What you are looking at here is a Ducati Hypermotard 1100. Well…it started life as a giant Italian supermoto, but after finding itself in the workshop of Russian outfit Balamutti, this Bologna Bullet is leading a very different life as a three-wheeled ice machine.
If you look closely, you can still see the Hypermotard’s steel trellis frame, single-sided swingarm, and its air-cooled v-twin engine. But, you will also notice the extra wheel at the front of the leaning reverse-trike, as well as a supercharger, studded tires, and controls that look like they belong on a Star Wars speeder.
This is because Balamutti’s Vitaliy Selyukov intends to race the machine, which he calls “Yondu” (after the Guardians of the Galaxy character), at the Baikal Mile – an ice speed festival that takes place each year in Siberia, near the Mongolian border…and Selyukov intends on making his ice runs in style.

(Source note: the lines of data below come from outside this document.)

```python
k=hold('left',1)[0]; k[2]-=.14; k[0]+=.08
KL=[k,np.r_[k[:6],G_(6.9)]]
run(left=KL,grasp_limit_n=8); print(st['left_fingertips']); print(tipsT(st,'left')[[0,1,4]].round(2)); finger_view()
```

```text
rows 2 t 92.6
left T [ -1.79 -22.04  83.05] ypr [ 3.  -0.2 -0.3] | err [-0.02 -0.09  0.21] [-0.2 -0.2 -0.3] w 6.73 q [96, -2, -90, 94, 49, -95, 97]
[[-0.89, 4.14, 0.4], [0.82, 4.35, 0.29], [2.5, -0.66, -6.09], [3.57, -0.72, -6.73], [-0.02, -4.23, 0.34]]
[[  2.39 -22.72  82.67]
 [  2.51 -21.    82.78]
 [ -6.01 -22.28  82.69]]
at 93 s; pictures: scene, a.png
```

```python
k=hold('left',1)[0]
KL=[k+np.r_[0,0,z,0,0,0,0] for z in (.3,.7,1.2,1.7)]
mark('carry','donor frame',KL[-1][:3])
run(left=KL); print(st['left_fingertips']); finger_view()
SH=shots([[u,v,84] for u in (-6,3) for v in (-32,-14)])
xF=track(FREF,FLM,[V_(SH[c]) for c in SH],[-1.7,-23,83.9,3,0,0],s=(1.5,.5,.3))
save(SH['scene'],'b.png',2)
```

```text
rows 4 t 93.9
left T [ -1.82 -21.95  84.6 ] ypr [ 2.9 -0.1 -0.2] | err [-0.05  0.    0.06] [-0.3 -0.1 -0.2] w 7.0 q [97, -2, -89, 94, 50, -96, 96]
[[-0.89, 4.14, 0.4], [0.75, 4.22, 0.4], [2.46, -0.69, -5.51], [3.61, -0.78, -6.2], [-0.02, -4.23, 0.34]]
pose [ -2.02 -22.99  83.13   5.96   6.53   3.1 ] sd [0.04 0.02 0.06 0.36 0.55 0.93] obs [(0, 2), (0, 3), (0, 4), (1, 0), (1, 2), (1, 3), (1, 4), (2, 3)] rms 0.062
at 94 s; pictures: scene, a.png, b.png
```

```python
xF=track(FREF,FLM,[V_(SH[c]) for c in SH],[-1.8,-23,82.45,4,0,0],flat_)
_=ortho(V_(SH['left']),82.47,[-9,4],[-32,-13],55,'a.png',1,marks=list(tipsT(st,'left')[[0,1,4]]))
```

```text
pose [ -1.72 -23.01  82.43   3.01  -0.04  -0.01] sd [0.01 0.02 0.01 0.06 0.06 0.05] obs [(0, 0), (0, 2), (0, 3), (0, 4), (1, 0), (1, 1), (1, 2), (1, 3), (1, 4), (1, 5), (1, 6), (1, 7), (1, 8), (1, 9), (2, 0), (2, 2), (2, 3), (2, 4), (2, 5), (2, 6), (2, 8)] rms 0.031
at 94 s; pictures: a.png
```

It is not like ice racing has trouble being cool – and we mean that in the figurative sense. Studded tires grab frozen lake beds and provide an amazing amount of grip, along with insane lean angles. Some of our most favorite motorsports shots come from two-wheeled fun on the ice, and it is a great way to keep the motorcycle wheels turning all year long.
And also, it is hard to pick out which part of this creation we like the most, especially since Selyukov has so many interesting mechanical ideas converging into one machine – many of which have been executed from his own imagination.
Intended to be a drag racer, we are not quite sure why the bike needs a leaning two-wheeled front end, and yet…here we are. A centrifugal supercharger seems sensible, obviously, right? Though Selyukov has gone out of his way to modify a Garrett GT35 turbocharger for the job, creating his own pulley arrangement and a custom blow-off valve system along the way.
It is all a bit crazy, and it is the sort of crazy we enjoy quite a bit here at Asphalt & Rubber.
Visually, the bike looks a bit like the Yamaha Niken…if the Japanese three-wheeler went to boarding school for its formative years, developed some serious daddy issues, and started experimenting with smelling salts and snuff films from the 1980s.
We will be curious to see how “Yondu” fares on the ice when its race day comes. We already know that it is going to turn some heads. Kudos to Vitaliy Selyukov for making this crazy machine. Keep keeping it weird.